REPORT●遠藤正賢(ENDO Masakatsu)
PHOTO●遠藤正賢/ブリヂストン/トヨタ自動車
会田氏が説明した、サシムの主な特徴を簡潔に列挙すると、下記の通りになる。
【サシムの主な特徴】
・ブタジエンやイソプレンなどの合成ゴム成分と、エチレンなどの樹脂成分を、同社独自の改良型Gd(ガドリニウム)重合触媒を用いることで、分子レベルで結びつけたポリマー(重合体)
・合成ゴムより耐破壊特性が高い天然ゴムと比較しても、耐亀裂性は5倍以上、耐摩耗性は2.5倍以上、引張強度は1.5倍以上
・釘などで刺しても穴が開きにくい
・穴が開いても熱を加えると修復・再生でき、元の強さを取り戻せる
・液体窒素で凍らせるような低温下で叩いても割れない
・無色透明で、機能を損なわず着色することも可能
・ゴムと樹脂の配合比率を変更することで形態や物性、性能を自在に制御可能
端的に言えば、ゴムのしなやかさと樹脂の強さを両立した、透明かつリサイクル可能なポリマーということになる。

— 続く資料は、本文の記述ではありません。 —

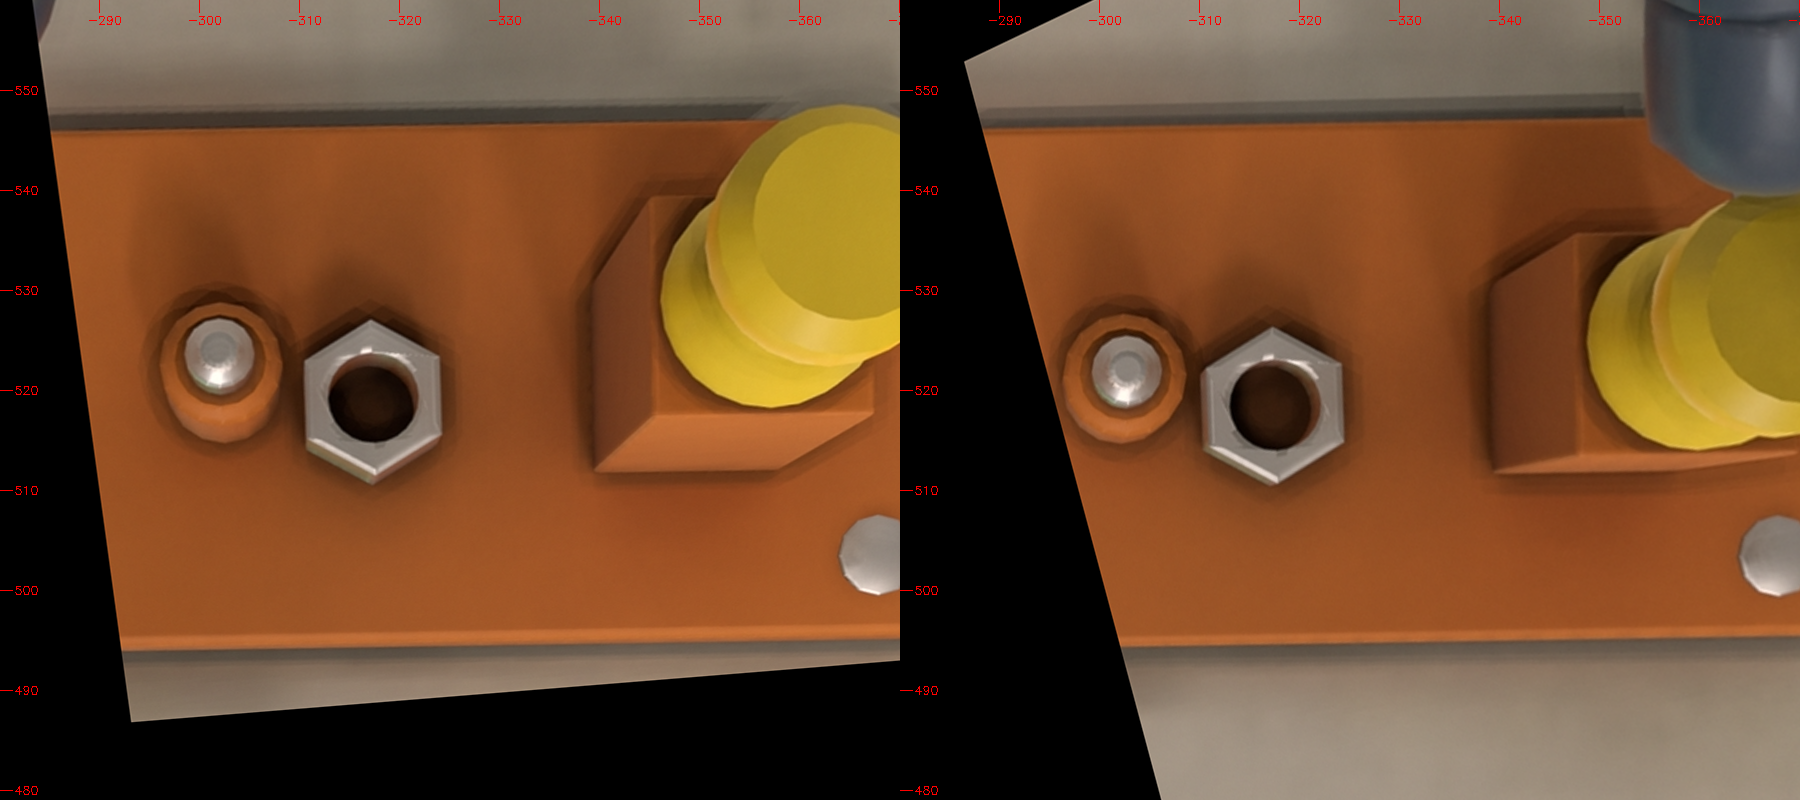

その特徴を最大限活用したコンセプトタイヤは、従来のタイヤに相当する赤い部分に柔らかいサシム、ホイールに相当する白い部分に硬いサシムを用いるとともに、3Dプリンターによって両者をシームレスにつなげて組成。また、サシムのしなやかで美しく機能的な性質を表現すべく、そのデザインには日本伝統の竹細工がモチーフとして採り入れられている。
さて、そんなサシムをタイヤ(およびホイール)以外に使うとすれば、どんな用途があるだろうか?

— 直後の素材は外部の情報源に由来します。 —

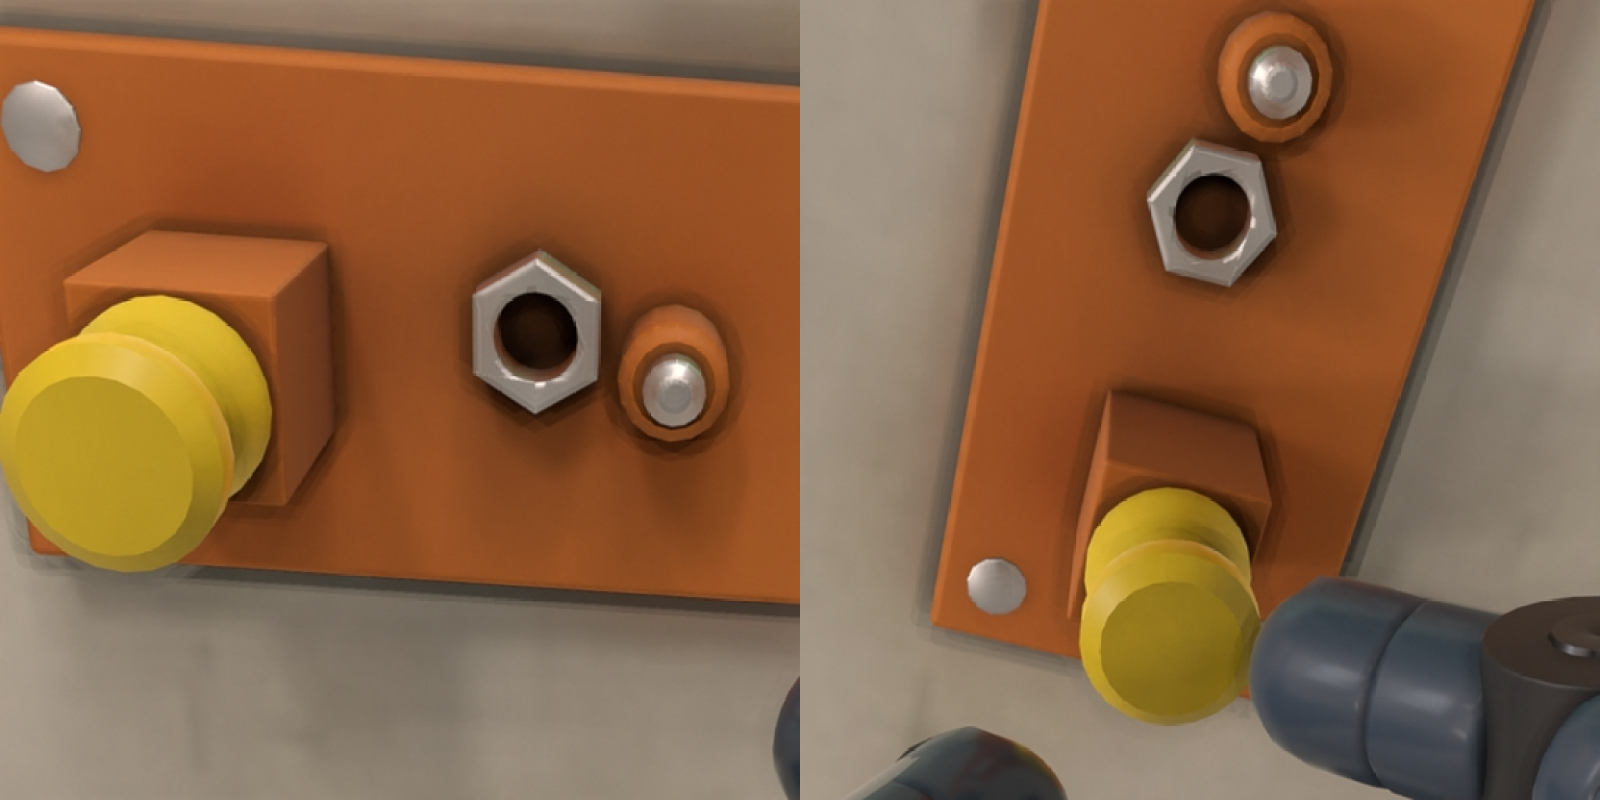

前述の歩行者保護性能と裏返しになるが、インパネやトリム類などの内装材に用いれば、衝突時の乗員保護性能を高めることもできるだろう。あるいは形態や物性、性能を自在に制御可能な特徴を活かせば、フィット感とホールド性、クッション性を高い次元で兼ね備えた、一体成形のシートも作れるのではないだろうか。
以上はあくまでも筆者の推測であり、性能面のみ考慮しても実現可能かどうかは、現時点の情報だけでは未知数だ。そしてこれら以外にも、クルマ以外にも範囲を広げれば、適した用途は星の数ほどあることだろう。
2020年代が目標という商品化の際、サシムは実際にどのような姿で我々の前に現れるのだろうか? 興味は尽きない。